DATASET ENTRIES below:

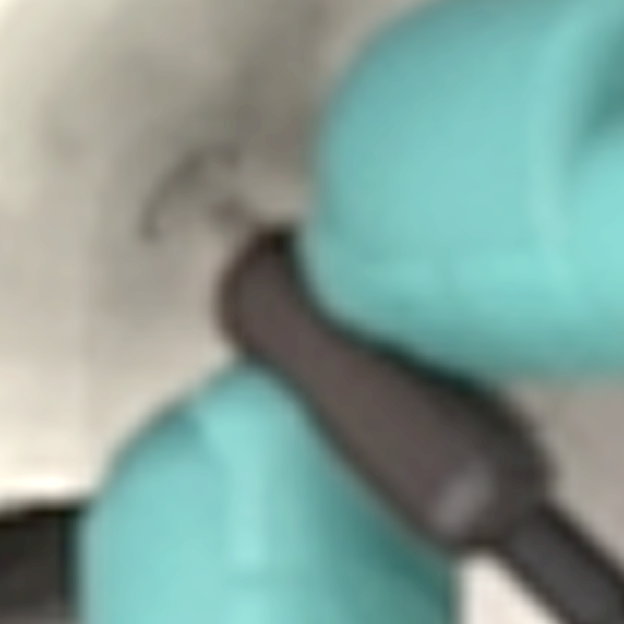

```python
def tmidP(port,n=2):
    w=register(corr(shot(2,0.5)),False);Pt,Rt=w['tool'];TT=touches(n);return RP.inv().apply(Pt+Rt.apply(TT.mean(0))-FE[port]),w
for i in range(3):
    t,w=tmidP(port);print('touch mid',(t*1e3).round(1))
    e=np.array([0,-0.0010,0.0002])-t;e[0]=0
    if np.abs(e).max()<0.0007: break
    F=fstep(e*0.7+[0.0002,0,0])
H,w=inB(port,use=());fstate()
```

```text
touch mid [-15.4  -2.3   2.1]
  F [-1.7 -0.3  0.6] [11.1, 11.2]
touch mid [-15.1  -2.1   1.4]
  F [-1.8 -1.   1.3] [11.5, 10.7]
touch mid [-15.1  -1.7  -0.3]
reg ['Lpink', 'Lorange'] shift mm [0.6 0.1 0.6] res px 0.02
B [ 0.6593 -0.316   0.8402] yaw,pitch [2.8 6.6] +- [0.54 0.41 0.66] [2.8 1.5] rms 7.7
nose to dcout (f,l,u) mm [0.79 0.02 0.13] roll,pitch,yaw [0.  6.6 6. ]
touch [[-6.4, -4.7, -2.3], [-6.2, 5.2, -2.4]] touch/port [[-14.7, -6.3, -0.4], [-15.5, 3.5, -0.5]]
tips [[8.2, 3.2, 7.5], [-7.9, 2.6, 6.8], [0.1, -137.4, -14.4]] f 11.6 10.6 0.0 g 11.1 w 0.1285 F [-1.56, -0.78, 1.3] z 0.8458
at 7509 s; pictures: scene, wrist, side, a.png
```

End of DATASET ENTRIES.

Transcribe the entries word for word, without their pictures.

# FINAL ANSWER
```python
def tmidP(port,n=2):
    w=register(corr(shot(2,0.5)),False);Pt,Rt=w['tool'];TT=touches(n);return RP.inv().apply(Pt+Rt.apply(TT.mean(0))-FE[port]),w
for i in range(3):
    t,w=tmidP(port);print('touch mid',(t*1e3).round(1))
    e=np.array([0,-0.0010,0.0002])-t;e[0]=0
    if np.abs(e).max()<0.0007: break
    F=fstep(e*0.7+[0.0002,0,0])
H,w=inB(port,use=());fstate()
```

```text
touch mid [-15.4  -2.3   2.1]
  F [-1.7 -0.3  0.6] [11.1, 11.2]
touch mid [-15.1  -2.1   1.4]
  F [-1.8 -1.   1.3] [11.5, 10.7]
touch mid [-15.1  -1.7  -0.3]
reg ['Lpink', 'Lorange'] shift mm [0.6 0.1 0.6] res px 0.02
B [ 0.6593 -0.316   0.8402] yaw,pitch [2.8 6.6] +- [0.54 0.41 0.66] [2.8 1.5] rms 7.7
nose to dcout (f,l,u) mm [0.79 0.02 0.13] roll,pitch,yaw [0.  6.6 6. ]
touch [[-6.4, -4.7, -2.3], [-6.2, 5.2, -2.4]] touch/port [[-14.7, -6.3, -0.4], [-15.5, 3.5, -0.5]]
tips [[8.2, 3.2, 7.5], [-7.9, 2.6, 6.8], [0.1, -137.4, -14.4]] f 11.6 10.6 0.0 g 11.1 w 0.1285 F [-1.56, -0.78, 1.3] z 0.8458
at 7509 s; pictures: scene, wrist, side, a.png
```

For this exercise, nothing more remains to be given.